In an NRO post, Goldberg highlighted Davis' successful filibuster of a restrictive abortion bill in the Texas state legislature by describing the effort as “going on against the backdrop of the sensational Kermit Gosnell case in Pennsylvania” and recounted details of Gosnell's crimes. Krauthammer pushed similar tactics in his op-ed, suggesting Republicans pursue a “strategy for seizing the high ground on abortion” by invoking Gosnell, and claiming his strategy would "[c]hallenge the other side on substance. And watch them lose":
Last year's Kermit Gosnell trial was a seminal moment. The country was shown a baby butcher at work and national sentiment was nearly unanimous. Abortion-rights advocates ran away from Gosnell. But they can't hide from the issue.
This tactic of trying to tie legal abortion to Gosnell is a familiar strategy among anti-choice media figures, despite the fact that Gosnell's crimes bear no resemblance to legal abortions.
The attempt to tarnish safe, legal abortions by invoking the crimes of a single doctor distorts the conversation about abortion by hiding the fact that the majority of abortions in America are safe and conducted early in the pregnancy. The Guttmacher Institute reported that 88% of pregnancies occurred in the first trimester.

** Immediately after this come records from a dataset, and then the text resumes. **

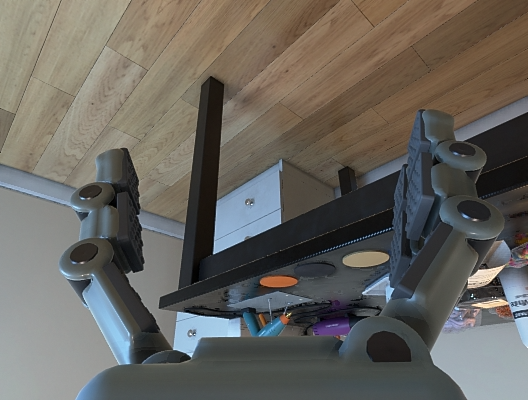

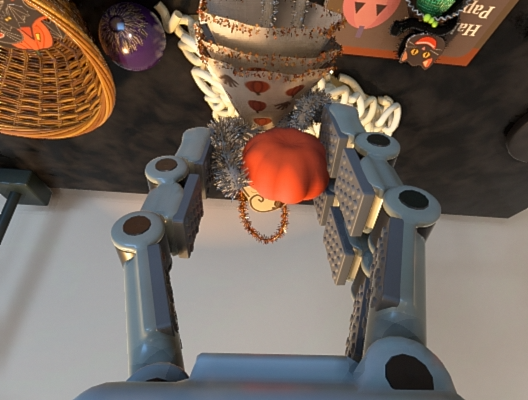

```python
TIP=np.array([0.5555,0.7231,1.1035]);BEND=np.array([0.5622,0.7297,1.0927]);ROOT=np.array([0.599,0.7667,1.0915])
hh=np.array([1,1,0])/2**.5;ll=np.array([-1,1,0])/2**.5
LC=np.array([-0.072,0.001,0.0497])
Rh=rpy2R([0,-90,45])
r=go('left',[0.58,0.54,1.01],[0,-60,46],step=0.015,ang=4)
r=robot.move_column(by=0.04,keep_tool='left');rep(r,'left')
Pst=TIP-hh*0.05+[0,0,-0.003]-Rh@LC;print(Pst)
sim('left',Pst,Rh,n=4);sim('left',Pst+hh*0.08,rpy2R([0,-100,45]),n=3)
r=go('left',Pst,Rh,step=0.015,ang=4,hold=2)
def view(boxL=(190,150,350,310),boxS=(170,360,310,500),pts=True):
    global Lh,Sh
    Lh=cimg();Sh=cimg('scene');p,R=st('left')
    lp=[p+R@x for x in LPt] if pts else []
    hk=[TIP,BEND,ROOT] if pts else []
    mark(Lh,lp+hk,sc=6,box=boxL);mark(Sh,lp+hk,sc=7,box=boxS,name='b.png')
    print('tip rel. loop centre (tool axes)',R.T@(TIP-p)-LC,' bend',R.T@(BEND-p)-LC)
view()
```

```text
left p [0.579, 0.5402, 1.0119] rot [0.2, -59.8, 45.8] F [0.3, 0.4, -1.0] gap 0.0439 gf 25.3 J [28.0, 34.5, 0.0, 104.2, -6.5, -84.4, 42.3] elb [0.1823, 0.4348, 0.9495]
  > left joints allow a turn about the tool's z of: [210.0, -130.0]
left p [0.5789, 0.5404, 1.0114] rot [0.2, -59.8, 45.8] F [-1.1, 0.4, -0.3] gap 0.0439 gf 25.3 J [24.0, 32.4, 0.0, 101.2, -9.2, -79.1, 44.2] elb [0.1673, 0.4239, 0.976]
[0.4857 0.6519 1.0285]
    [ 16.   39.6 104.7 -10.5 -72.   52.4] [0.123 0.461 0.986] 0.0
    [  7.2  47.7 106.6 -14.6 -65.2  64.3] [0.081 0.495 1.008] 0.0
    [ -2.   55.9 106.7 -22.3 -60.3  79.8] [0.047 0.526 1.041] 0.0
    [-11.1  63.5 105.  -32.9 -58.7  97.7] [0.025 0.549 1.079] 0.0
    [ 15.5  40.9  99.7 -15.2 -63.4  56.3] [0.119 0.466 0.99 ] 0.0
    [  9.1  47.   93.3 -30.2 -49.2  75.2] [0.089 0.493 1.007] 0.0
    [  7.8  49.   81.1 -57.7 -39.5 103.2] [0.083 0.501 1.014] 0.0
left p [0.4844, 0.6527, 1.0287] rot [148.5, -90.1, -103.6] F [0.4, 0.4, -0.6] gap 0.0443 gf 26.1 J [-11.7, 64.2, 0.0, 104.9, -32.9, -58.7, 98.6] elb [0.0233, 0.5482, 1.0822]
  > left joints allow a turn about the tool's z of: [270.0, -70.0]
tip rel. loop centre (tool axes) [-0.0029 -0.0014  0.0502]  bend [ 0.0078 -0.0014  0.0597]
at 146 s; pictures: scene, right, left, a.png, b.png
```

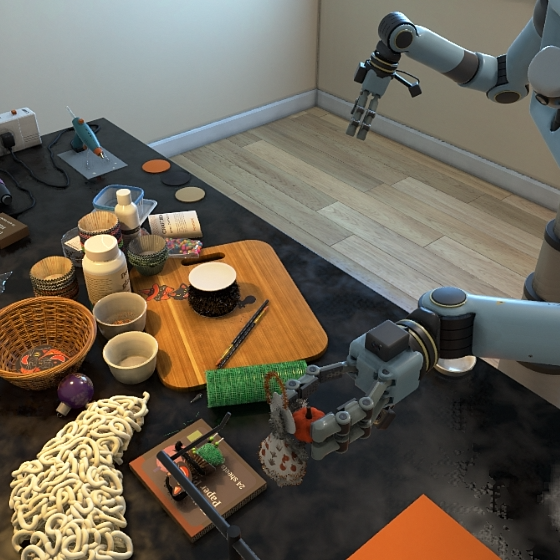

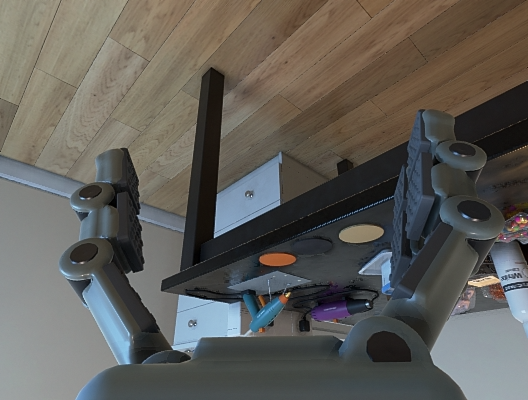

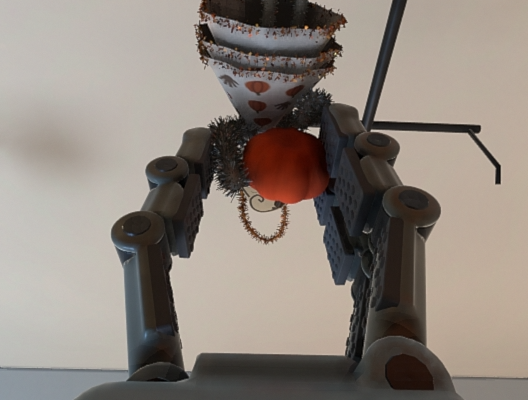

Pro-choice group RH Reality Check reviewed responses to a congressional inquiry by 38 state attorneys general and found that “abortion in the United States is highly regulated and overwhelmingly safe.”
Restricting access to abortion risks pushing women towards unsafe procedures. The American Journal of Public Health found that women are more likely to seek unsafe and unlawful operation with access barriers to legal abortion:
Several studies indicate that the factors causing women to delay abortions until the second trimester include cost and access barriers, late detection of pregnancy, and difficulty deciding whether to continue the pregnancy. In part because of their increased vulnerability to these barriers, low-income women and women of color are more likely than are other women to have second-trimester abortions.